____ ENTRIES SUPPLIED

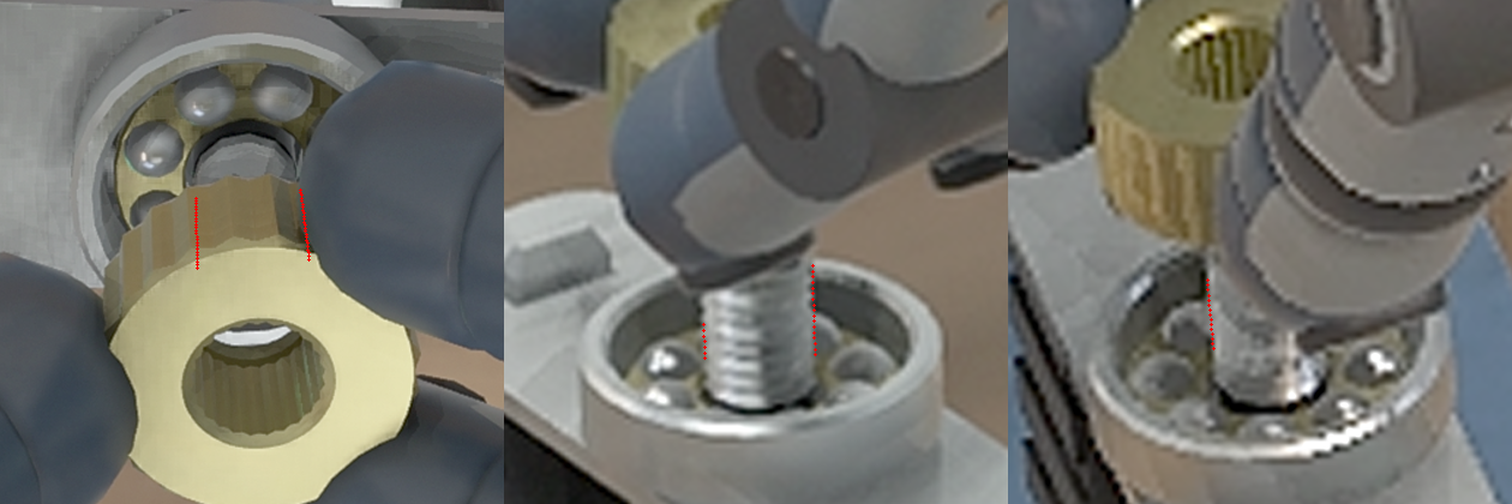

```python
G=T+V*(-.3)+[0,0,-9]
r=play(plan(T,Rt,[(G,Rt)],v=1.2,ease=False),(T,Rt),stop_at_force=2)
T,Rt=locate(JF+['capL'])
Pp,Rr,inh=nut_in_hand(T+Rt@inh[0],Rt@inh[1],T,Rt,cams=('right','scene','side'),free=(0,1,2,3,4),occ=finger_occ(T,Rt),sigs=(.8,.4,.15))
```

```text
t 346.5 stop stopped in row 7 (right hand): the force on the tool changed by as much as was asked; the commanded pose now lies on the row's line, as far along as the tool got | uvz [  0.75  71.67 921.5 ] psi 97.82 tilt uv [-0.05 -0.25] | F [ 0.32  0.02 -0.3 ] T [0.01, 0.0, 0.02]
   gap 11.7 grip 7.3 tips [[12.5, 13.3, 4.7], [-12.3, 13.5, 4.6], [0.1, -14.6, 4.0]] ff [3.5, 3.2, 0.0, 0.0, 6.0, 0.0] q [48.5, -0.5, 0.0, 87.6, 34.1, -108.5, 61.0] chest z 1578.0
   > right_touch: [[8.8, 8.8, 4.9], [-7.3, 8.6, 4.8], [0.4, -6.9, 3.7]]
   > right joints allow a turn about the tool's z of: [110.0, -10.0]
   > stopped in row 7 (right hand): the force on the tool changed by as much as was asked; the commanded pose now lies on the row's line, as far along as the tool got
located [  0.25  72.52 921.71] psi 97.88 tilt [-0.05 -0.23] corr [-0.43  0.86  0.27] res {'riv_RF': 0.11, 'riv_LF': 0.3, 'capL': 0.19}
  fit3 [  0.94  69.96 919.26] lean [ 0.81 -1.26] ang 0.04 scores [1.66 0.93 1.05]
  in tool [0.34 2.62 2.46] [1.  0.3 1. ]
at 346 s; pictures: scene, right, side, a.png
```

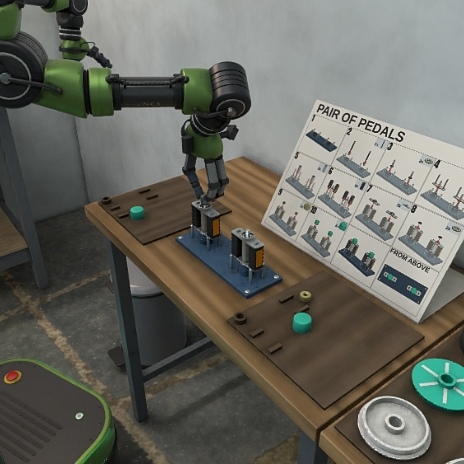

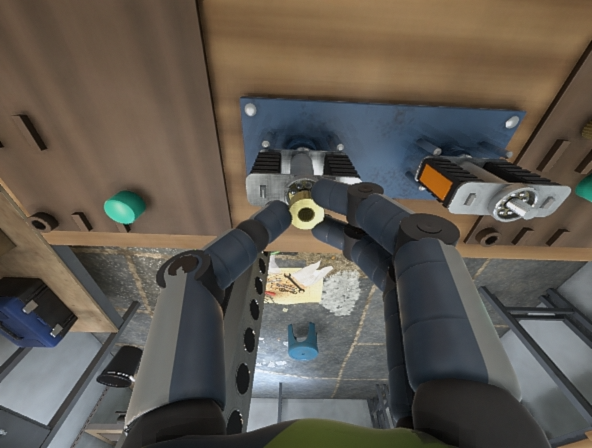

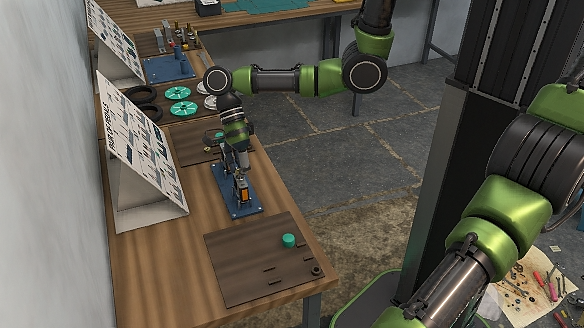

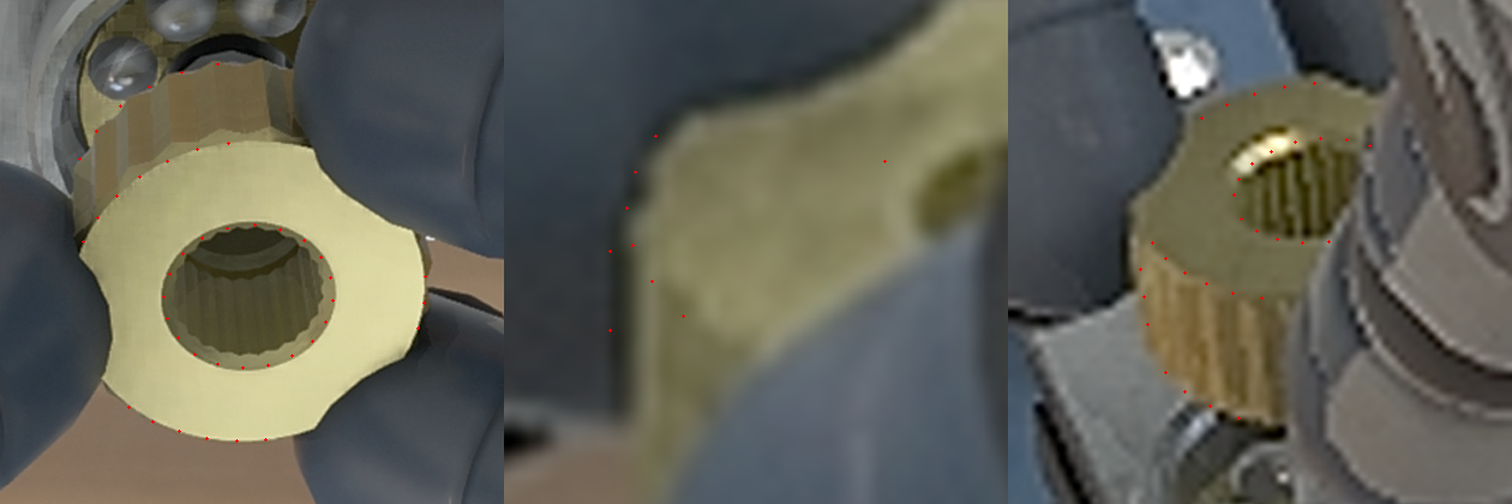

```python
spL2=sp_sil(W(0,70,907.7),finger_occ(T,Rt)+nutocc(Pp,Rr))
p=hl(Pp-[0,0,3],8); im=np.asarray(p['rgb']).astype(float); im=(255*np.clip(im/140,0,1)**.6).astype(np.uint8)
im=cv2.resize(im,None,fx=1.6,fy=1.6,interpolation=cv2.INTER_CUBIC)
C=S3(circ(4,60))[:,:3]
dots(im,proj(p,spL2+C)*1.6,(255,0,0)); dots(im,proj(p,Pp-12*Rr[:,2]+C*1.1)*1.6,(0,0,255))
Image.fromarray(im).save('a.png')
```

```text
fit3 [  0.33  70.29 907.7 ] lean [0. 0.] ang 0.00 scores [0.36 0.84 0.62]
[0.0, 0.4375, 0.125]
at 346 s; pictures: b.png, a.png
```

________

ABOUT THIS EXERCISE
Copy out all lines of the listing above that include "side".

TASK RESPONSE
Pp,Rr,inh=nut_in_hand(T+Rt@inh[0],Rt@inh[1],T,Rt,cams=('right','scene','side'),free=(0,1,2,3,4),occ=finger_occ(T,Rt),sigs=(.8,.4,.15))
at 346 s; pictures: scene, right, side, a.png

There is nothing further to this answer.